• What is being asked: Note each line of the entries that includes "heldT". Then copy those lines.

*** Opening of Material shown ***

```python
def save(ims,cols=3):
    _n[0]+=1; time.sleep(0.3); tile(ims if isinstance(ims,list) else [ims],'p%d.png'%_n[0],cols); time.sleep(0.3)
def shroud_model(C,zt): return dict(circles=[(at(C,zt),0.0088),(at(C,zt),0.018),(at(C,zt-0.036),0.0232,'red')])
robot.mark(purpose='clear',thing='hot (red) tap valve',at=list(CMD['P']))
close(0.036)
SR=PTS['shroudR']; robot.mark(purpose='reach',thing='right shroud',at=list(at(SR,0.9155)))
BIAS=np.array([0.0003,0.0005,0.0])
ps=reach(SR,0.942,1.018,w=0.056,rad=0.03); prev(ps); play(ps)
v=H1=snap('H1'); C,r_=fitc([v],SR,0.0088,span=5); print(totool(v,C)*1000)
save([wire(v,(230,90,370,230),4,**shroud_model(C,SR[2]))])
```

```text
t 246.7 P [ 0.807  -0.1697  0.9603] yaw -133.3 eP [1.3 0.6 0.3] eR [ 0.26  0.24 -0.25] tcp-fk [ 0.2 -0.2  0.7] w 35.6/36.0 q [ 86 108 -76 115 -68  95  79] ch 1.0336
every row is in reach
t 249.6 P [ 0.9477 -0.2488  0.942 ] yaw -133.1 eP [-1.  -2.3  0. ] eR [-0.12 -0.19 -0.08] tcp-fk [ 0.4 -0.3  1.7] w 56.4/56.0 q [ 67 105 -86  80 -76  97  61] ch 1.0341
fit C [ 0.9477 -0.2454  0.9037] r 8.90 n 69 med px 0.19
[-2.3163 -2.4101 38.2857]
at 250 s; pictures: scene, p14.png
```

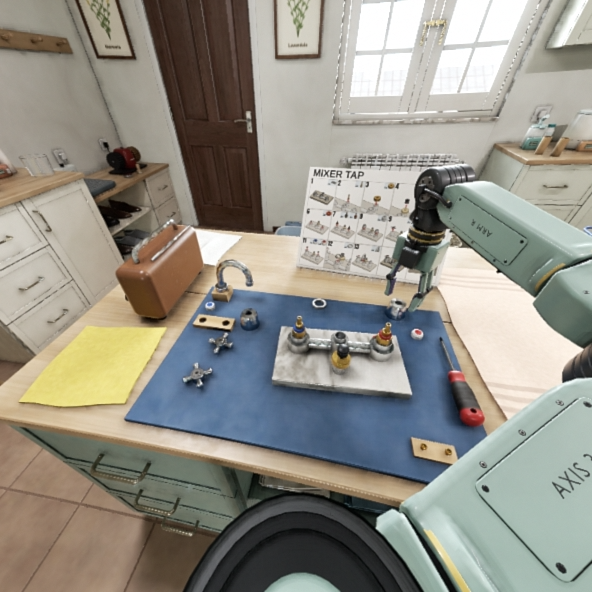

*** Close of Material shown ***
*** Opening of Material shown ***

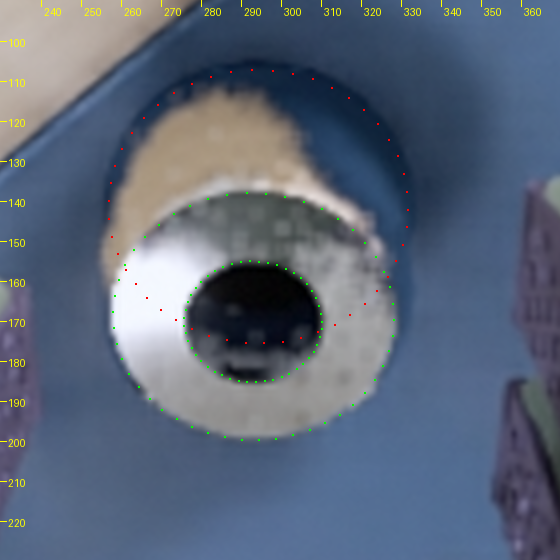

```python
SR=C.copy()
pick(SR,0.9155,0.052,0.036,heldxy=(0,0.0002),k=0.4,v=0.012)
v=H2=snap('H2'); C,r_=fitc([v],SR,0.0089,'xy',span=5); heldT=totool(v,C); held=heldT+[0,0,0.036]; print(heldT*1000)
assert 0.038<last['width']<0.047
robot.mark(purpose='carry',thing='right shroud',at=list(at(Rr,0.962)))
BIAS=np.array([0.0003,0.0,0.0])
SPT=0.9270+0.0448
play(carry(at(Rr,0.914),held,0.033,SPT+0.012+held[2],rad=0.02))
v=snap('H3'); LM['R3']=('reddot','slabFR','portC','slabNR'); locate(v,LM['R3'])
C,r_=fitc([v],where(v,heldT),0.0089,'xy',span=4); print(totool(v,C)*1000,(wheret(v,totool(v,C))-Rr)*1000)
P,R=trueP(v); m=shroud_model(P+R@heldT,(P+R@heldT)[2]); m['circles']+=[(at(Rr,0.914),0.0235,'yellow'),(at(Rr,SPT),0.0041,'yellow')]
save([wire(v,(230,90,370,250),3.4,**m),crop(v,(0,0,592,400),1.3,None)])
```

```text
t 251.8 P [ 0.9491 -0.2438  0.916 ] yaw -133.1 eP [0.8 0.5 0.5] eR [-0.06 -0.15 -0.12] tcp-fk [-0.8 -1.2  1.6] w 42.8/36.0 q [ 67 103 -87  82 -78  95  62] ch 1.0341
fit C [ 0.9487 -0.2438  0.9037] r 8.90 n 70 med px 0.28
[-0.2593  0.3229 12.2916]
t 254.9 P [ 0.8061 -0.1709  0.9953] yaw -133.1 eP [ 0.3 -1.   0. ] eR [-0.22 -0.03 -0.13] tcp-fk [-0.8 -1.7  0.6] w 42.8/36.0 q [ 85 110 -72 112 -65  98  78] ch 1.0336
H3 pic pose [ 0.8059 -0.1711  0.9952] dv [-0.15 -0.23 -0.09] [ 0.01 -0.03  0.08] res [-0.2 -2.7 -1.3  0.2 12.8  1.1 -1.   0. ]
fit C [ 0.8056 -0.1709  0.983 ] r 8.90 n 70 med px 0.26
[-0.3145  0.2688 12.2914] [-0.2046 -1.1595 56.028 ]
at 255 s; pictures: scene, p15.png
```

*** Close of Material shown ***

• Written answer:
v=H2=snap('H2'); C,r_=fitc([v],SR,0.0089,'xy',span=5); heldT=totool(v,C); held=heldT+[0,0,0.036]; print(heldT*1000)
C,r_=fitc([v],where(v,heldT),0.0089,'xy',span=4); print(totool(v,C)*1000,(wheret(v,totool(v,C))-Rr)*1000)
P,R=trueP(v); m=shroud_model(P+R@heldT,(P+R@heldT)[2]); m['circles']+=[(at(Rr,0.914),0.0235,'yellow'),(at(Rr,SPT),0.0041,'yellow')]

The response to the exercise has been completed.